Inductors have self-resonance.

Even air-core inductors have parasitic capacitance that reacts with the inductance to cause a primary resonance. A parallel L-C circuit has very high impedance at its resonance, then looks like a capacitor above that frequency.

Whether such an inductor would provide useful filtering of RF noise frequencies depends on its design (L, C, R) and the noise spectrum. Consider that such a device is installed. The remaining sections of cable are then free to resonate, since the inductor will present an impedance mismatch to the cable sections. The inductor would be confronted with the high level resonance tones. Even if it blocked them effectively, they could still induce noise into nearby cables.

The Power Wraps work by dissipating the energy in the standing waves. They do this by forcing the magnetic components of the standing waves to generate circulating currents in a resistive medium. Resistance causes damping, while reactance simply reflects the energy somewhere else where it can do mischief. Making the cables highly resistive would also prevent resonance, but would create impedance problems for the audio signal. There are some resistive interconnect cables designed for this purpose (I can't speak to whether they sound at all good), but obviously power cords and speaker cables could not be made this way.

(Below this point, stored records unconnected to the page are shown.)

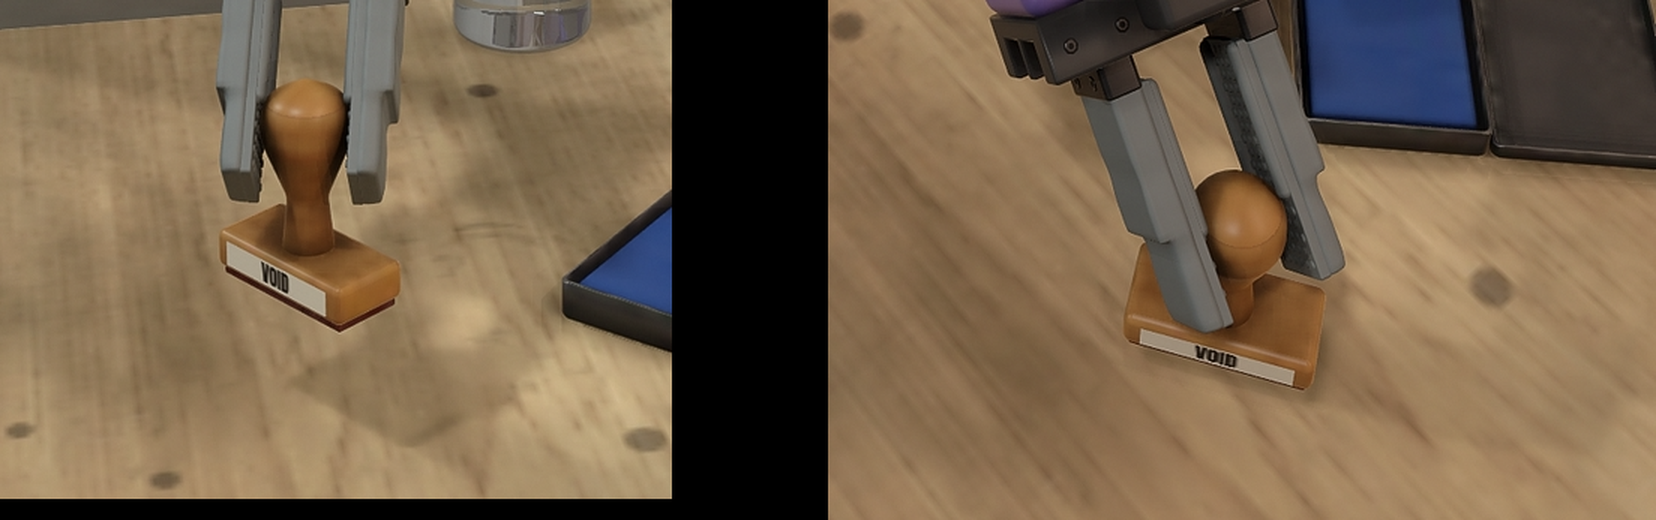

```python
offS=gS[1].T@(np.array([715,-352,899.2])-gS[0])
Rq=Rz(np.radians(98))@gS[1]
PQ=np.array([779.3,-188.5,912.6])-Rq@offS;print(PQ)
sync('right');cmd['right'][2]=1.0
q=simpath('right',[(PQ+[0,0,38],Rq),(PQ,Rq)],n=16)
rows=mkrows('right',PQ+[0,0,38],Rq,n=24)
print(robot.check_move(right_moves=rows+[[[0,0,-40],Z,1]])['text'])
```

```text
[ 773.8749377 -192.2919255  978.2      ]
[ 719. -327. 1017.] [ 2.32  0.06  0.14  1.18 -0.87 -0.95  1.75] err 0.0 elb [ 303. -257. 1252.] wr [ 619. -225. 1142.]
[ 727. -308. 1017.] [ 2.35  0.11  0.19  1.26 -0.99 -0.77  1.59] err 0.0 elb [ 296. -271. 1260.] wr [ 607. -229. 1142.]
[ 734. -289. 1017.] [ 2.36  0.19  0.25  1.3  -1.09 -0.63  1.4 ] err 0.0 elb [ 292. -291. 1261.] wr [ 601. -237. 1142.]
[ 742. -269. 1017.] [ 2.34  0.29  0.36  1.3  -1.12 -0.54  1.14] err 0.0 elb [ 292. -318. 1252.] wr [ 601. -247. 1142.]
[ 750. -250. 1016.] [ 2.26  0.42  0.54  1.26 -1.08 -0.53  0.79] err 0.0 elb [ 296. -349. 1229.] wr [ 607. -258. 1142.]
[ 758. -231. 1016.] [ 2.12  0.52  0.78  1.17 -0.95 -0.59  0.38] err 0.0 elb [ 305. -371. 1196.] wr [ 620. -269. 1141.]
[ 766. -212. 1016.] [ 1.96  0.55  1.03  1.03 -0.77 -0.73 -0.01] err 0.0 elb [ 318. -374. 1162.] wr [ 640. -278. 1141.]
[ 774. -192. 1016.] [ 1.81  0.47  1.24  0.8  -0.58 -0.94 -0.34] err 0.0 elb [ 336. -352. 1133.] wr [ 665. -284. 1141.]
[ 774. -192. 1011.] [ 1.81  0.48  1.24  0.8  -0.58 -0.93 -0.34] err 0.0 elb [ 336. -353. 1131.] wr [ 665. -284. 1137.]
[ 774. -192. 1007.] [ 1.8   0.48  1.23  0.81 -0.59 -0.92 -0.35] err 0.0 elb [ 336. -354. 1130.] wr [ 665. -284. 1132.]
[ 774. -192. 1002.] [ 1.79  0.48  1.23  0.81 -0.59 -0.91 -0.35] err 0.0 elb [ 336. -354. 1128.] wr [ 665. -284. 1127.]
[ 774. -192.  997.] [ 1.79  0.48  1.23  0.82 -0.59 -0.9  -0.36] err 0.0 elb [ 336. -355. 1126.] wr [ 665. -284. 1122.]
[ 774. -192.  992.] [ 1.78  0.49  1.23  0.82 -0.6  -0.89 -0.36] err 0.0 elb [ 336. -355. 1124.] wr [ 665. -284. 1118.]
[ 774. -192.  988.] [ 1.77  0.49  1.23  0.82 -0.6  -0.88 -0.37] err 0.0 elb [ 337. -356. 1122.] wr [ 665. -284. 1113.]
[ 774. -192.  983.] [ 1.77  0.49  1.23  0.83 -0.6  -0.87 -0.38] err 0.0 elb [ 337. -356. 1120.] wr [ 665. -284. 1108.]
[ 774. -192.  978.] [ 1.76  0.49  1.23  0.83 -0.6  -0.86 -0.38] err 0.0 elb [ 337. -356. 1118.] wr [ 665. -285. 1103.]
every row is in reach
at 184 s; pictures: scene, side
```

Another approach to reducing the levels of standing waves on cables is to provide effective impedance matching at the ends. It is the impedance mismatches of audio connectors that permit audio cables to resonate. I've had good results by providing R-C networks at the ends of my speaker cables, where R is 10 to 20 ohms, and C is 0.01 microfarads. These do not affect audio frequencies, but absorb energy from standing waves. It is necessary to bypass the capacitor with smaller units to have effective filtering into the UHF, as most capacitors in the 0.01 microfarad size have self-resonant frequencies (yes, every capacitor has parasitic series inductance) in the 15 to 21 MHz range, and we want a filter that works up to at least 50 MHz. Thus, use good, non-magnetic resistors.

I have not experimented with interconnect cables this way, but there is no reason why it would not work if suitable resistors and capacitors were used.

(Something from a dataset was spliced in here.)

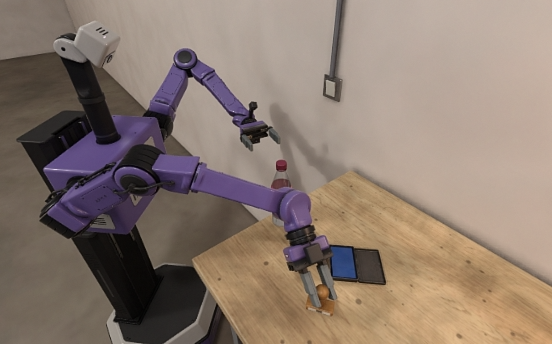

Finally, a cheap parallel noise filter for the AC line consists of a filament transformer with an R-C filter on the secondary. R is chosen to look like 120 ohms to the AC (use the square of the turns ratio to calculate impedance transformation), and C is chosen to respect the power rating of the resistor for 60 Hz operation. Never exceed half the rated power of a resistor, so keep the power down to a quarter watt for a half-watt resistor.

This noise filter provides a rough match to the AC wiring characteristic impedance, even through the outlet and plug, and the transformer core provides spike protection and additional energy loss mechanisms. The larger the core, the better it works.